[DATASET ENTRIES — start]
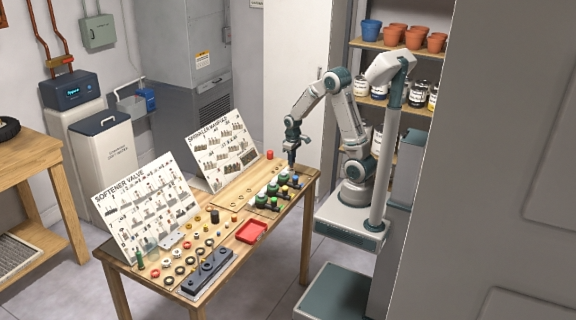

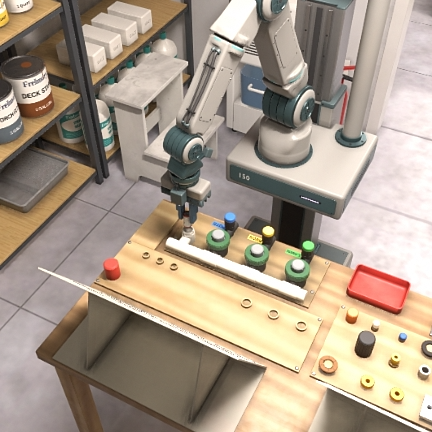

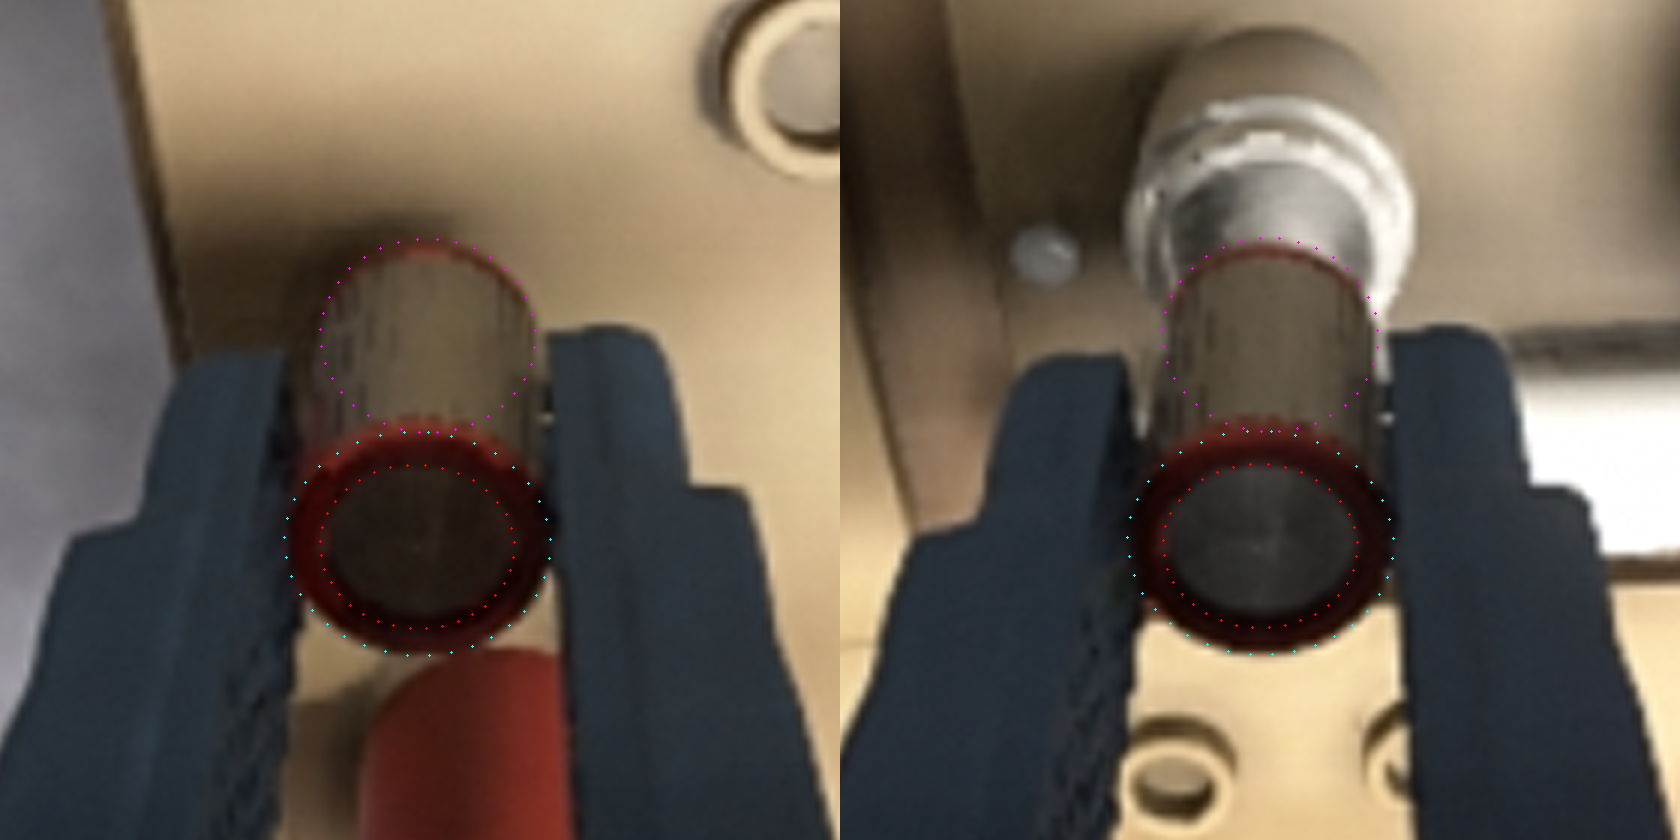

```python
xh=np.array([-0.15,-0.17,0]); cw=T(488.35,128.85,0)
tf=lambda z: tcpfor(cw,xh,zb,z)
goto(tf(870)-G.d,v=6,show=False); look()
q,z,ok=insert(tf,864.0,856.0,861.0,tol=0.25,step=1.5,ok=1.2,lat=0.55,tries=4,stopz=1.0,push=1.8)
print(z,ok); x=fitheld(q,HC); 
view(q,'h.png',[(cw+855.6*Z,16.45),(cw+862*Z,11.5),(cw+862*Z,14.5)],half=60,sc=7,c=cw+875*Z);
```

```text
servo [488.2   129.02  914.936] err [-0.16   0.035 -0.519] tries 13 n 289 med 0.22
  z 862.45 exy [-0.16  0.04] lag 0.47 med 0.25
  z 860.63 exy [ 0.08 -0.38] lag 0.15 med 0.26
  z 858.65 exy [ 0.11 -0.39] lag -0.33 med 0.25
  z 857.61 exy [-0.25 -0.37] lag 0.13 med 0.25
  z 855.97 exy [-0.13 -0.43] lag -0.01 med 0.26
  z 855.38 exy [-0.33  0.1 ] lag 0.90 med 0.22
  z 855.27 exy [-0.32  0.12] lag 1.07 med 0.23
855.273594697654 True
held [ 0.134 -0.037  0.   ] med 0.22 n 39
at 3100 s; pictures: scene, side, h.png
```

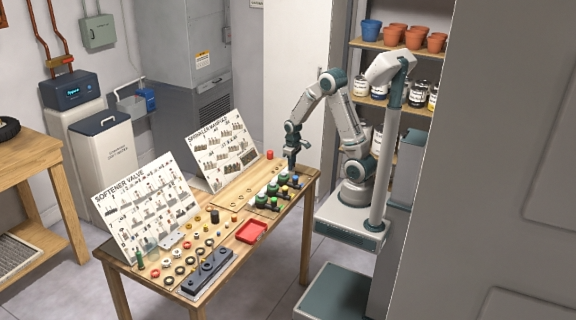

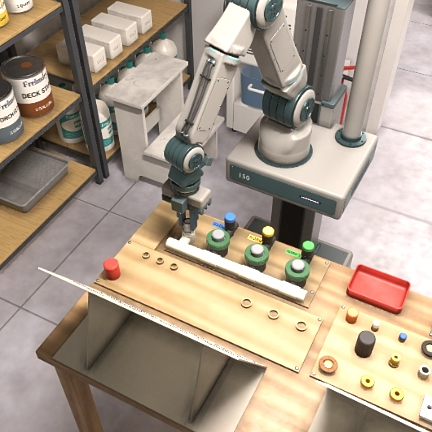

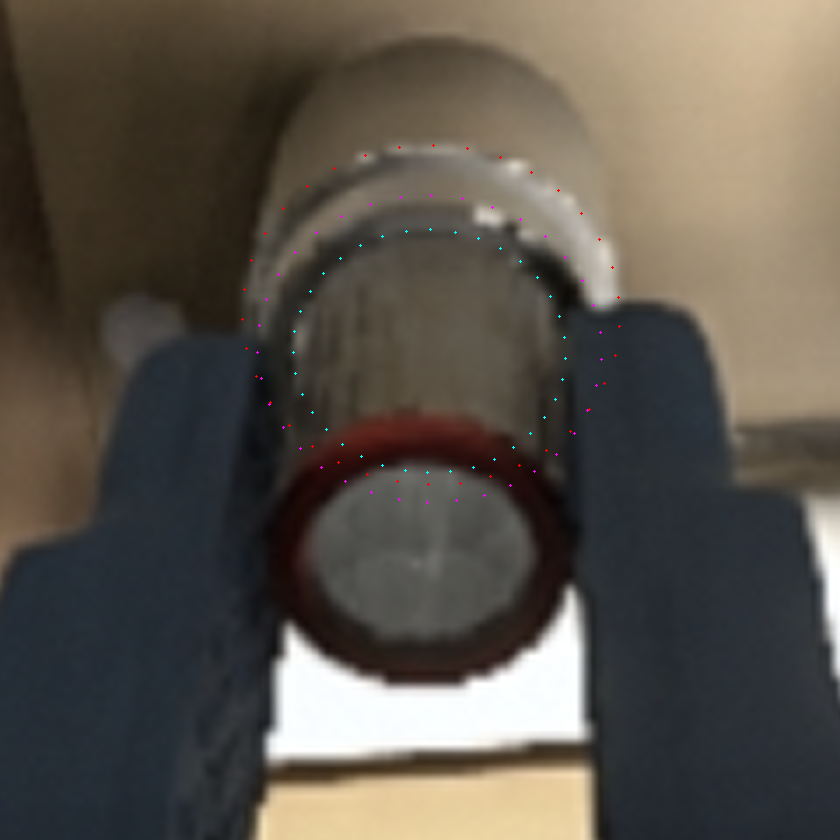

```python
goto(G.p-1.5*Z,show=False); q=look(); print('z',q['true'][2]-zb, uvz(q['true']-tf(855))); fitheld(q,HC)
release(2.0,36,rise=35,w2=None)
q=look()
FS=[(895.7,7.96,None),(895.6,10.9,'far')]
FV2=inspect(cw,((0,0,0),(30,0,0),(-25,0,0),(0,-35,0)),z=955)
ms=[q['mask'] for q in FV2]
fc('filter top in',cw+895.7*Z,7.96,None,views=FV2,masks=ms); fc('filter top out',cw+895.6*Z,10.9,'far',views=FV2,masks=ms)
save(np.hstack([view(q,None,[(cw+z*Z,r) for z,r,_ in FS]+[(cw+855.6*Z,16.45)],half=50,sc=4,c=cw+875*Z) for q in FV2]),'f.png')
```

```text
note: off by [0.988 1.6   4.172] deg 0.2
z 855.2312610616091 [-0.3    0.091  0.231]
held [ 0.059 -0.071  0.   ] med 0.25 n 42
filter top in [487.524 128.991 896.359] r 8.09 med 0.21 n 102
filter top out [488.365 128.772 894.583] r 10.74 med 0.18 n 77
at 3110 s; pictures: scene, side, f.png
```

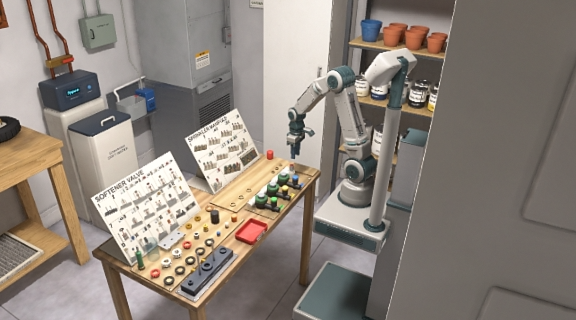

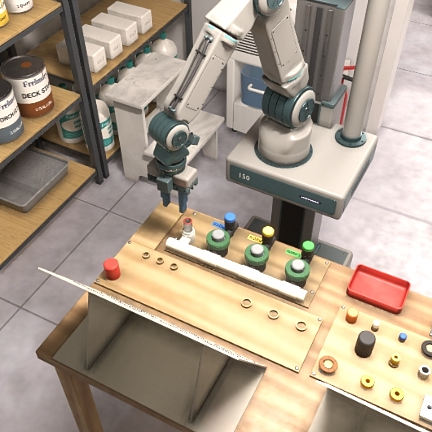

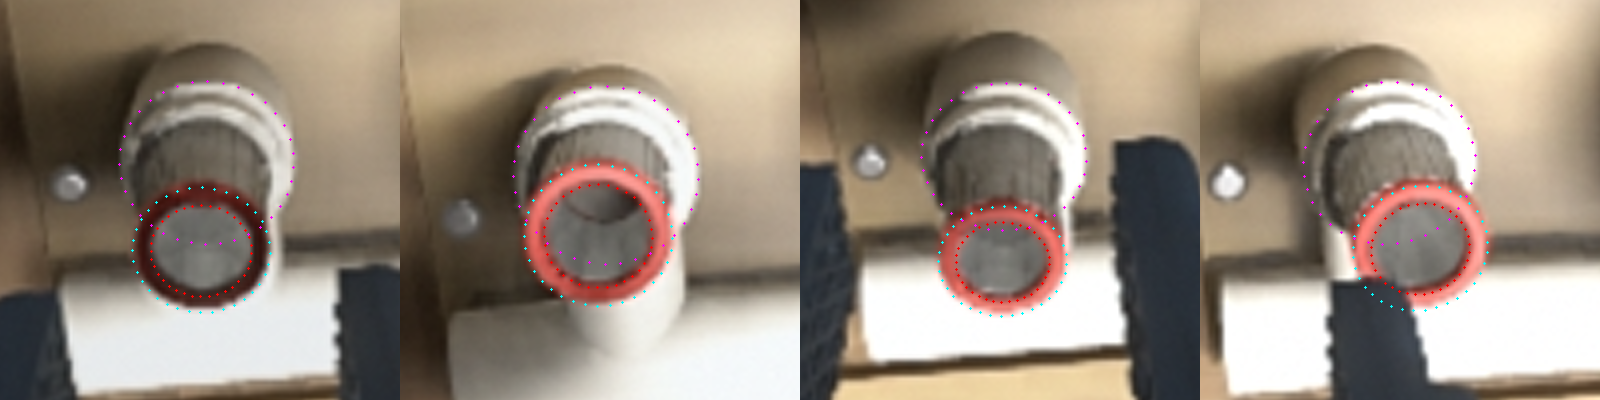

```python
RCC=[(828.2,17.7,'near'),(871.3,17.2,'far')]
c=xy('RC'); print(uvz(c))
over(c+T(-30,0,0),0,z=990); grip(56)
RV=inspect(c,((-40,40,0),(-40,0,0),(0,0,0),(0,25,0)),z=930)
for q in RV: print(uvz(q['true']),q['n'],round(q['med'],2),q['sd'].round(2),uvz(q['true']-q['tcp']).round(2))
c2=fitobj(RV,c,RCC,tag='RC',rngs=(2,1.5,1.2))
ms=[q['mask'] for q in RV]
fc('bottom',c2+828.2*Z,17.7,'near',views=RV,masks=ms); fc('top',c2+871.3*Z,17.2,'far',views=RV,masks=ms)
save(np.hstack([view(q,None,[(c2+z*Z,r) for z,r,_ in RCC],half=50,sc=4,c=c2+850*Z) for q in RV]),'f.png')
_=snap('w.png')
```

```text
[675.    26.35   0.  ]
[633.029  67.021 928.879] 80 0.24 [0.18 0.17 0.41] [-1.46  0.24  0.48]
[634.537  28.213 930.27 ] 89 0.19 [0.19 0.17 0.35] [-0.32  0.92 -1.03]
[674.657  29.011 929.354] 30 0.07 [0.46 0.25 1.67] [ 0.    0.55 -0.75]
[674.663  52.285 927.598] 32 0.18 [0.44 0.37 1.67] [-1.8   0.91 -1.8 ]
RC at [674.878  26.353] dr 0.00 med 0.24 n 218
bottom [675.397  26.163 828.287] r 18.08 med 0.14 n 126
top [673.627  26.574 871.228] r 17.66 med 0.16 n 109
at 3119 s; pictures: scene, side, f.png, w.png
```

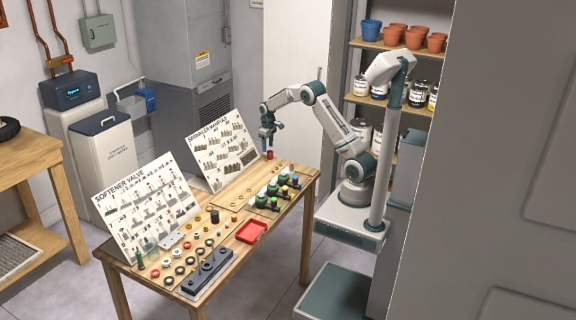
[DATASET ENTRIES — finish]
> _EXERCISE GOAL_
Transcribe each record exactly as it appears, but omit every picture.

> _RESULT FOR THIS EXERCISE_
```python
xh=np.array([-0.15,-0.17,0]); cw=T(488.35,128.85,0)
tf=lambda z: tcpfor(cw,xh,zb,z)
goto(tf(870)-G.d,v=6,show=False); look()
q,z,ok=insert(tf,864.0,856.0,861.0,tol=0.25,step=1.5,ok=1.2,lat=0.55,tries=4,stopz=1.0,push=1.8)
print(z,ok); x=fitheld(q,HC); 
view(q,'h.png',[(cw+855.6*Z,16.45),(cw+862*Z,11.5),(cw+862*Z,14.5)],half=60,sc=7,c=cw+875*Z);
```

```text
servo [488.2   129.02  914.936] err [-0.16   0.035 -0.519] tries 13 n 289 med 0.22
  z 862.45 exy [-0.16  0.04] lag 0.47 med 0.25
  z 860.63 exy [ 0.08 -0.38] lag 0.15 med 0.26
  z 858.65 exy [ 0.11 -0.39] lag -0.33 med 0.25
  z 857.61 exy [-0.25 -0.37] lag 0.13 med 0.25
  z 855.97 exy [-0.13 -0.43] lag -0.01 med 0.26
  z 855.38 exy [-0.33  0.1 ] lag 0.90 med 0.22
  z 855.27 exy [-0.32  0.12] lag 1.07 med 0.23
855.273594697654 True
held [ 0.134 -0.037  0.   ] med 0.22 n 39
at 3100 s; pictures: scene, side, h.png
```




```python
goto(G.p-1.5*Z,show=False); q=look(); print('z',q['true'][2]-zb, uvz(q['true']-tf(855))); fitheld(q,HC)
release(2.0,36,rise=35,w2=None)
q=look()
FS=[(895.7,7.96,None),(895.6,10.9,'far')]
FV2=inspect(cw,((0,0,0),(30,0,0),(-25,0,0),(0,-35,0)),z=955)
ms=[q['mask'] for q in FV2]
fc('filter top in',cw+895.7*Z,7.96,None,views=FV2,masks=ms); fc('filter top out',cw+895.6*Z,10.9,'far',views=FV2,masks=ms)
save(np.hstack([view(q,None,[(cw+z*Z,r) for z,r,_ in FS]+[(cw+855.6*Z,16.45)],half=50,sc=4,c=cw+875*Z) for q in FV2]),'f.png')
```

```text
note: off by [0.988 1.6   4.172] deg 0.2
z 855.2312610616091 [-0.3    0.091  0.231]
held [ 0.059 -0.071  0.   ] med 0.25 n 42
filter top in [487.524 128.991 896.359] r 8.09 med 0.21 n 102
filter top out [488.365 128.772 894.583] r 10.74 med 0.18 n 77
at 3110 s; pictures: scene, side, f.png
```




```python
RCC=[(828.2,17.7,'near'),(871.3,17.2,'far')]
c=xy('RC'); print(uvz(c))
over(c+T(-30,0,0),0,z=990); grip(56)
RV=inspect(c,((-40,40,0),(-40,0,0),(0,0,0),(0,25,0)),z=930)
for q in RV: print(uvz(q['true']),q['n'],round(q['med'],2),q['sd'].round(2),uvz(q['true']-q['tcp']).round(2))
c2=fitobj(RV,c,RCC,tag='RC',rngs=(2,1.5,1.2))
ms=[q['mask'] for q in RV]
fc('bottom',c2+828.2*Z,17.7,'near',views=RV,masks=ms); fc('top',c2+871.3*Z,17.2,'far',views=RV,masks=ms)
save(np.hstack([view(q,None,[(c2+z*Z,r) for z,r,_ in RCC],half=50,sc=4,c=c2+850*Z) for q in RV]),'f.png')
_=snap('w.png')
```

```text
[675.    26.35   0.  ]
[633.029  67.021 928.879] 80 0.24 [0.18 0.17 0.41] [-1.46  0.24  0.48]
[634.537  28.213 930.27 ] 89 0.19 [0.19 0.17 0.35] [-0.32  0.92 -1.03]
[674.657  29.011 929.354] 30 0.07 [0.46 0.25 1.67] [ 0.    0.55 -0.75]
[674.663  52.285 927.598] 32 0.18 [0.44 0.37 1.67] [-1.8   0.91 -1.8 ]
RC at [674.878  26.353] dr 0.00 med 0.24 n 218
bottom [675.397  26.163 828.287] r 18.08 med 0.14 n 126
top [673.627  26.574 871.228] r 17.66 med 0.16 n 109
at 3119 s; pictures: scene, side, f.png, w.png
```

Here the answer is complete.